PAR NAZIM BRAHIMI
Sommé par le ministère de l’Intérieur à l’effet de se conformer à la législation en vigueur relative aux partis politiques, le Parti socialiste des travailleurs (PST) a tenu, hier à Alger, son congrès extraordinaire au cours duquel il a été procédé à l’élection de ses instances dirigeantes nationales.
Les responsables du parti de gauche ont expliqué, à l’entame des travaux, les contours et les enjeux de ce rendez-vous pour lequel les choses semblent s’être accélérées, précisant aux congressistes présents au siège du parti, qu’il ne s’agit que d’une «procédure de conformité» et que le congrès «à tenir sans contraintes administratives aura lieu avant la fin de l’année en cours».
Le parti pointe, cependant, une «campagne de pressions sur les partis politiques et les forces sociales» qui ont tourné le dos aux élections législatives de juin prochain. Pour le PST, ces «pressions juridiques et administratives constituent une escalade dans l’autoritarisme et les atteintes aux libertés démocratiques à l’approche du scrutin du 12 juin prochain», a indiqué le parti dans un communiqué.

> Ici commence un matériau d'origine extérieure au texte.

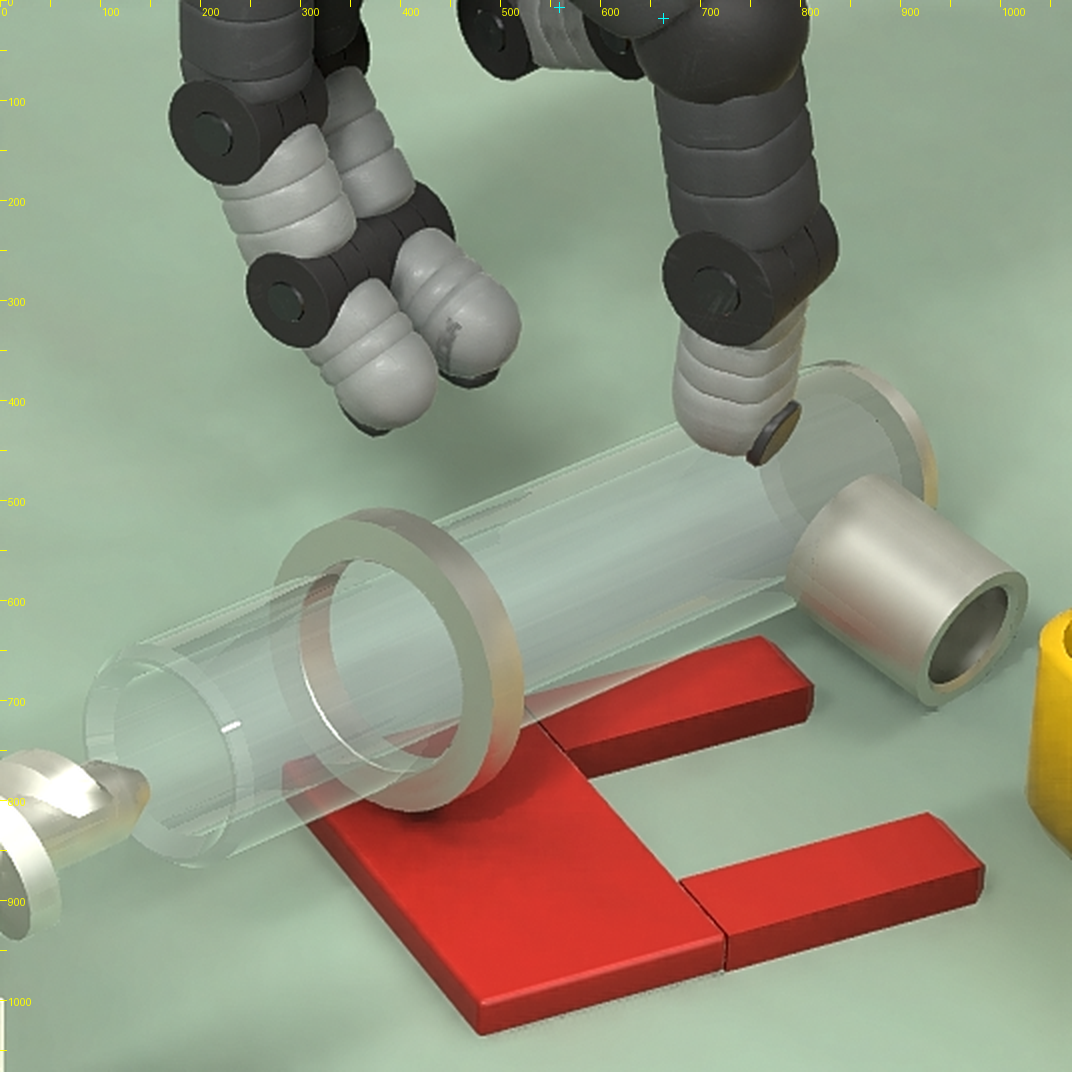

Il a relevé, dans le même contexte, que les lois en vigueur, notamment celles régissant les partis politiques, constituent «une entrave au libre exercice des libertés et des droits démocratiques, notamment la liberté d’organisation en partis politiques ou en association qui devraient obéir à un régime déclaratif».
Pour le PST, il appartient «aux seuls citoyens adhérents d’un parti ou d’une association de décider des aspects organisationnels et non pas à l’administration qui par le biais de ses injonctions porte atteinte en réalité aux principes constitutionnels relatifs aux libertés et aux droits des citoyens».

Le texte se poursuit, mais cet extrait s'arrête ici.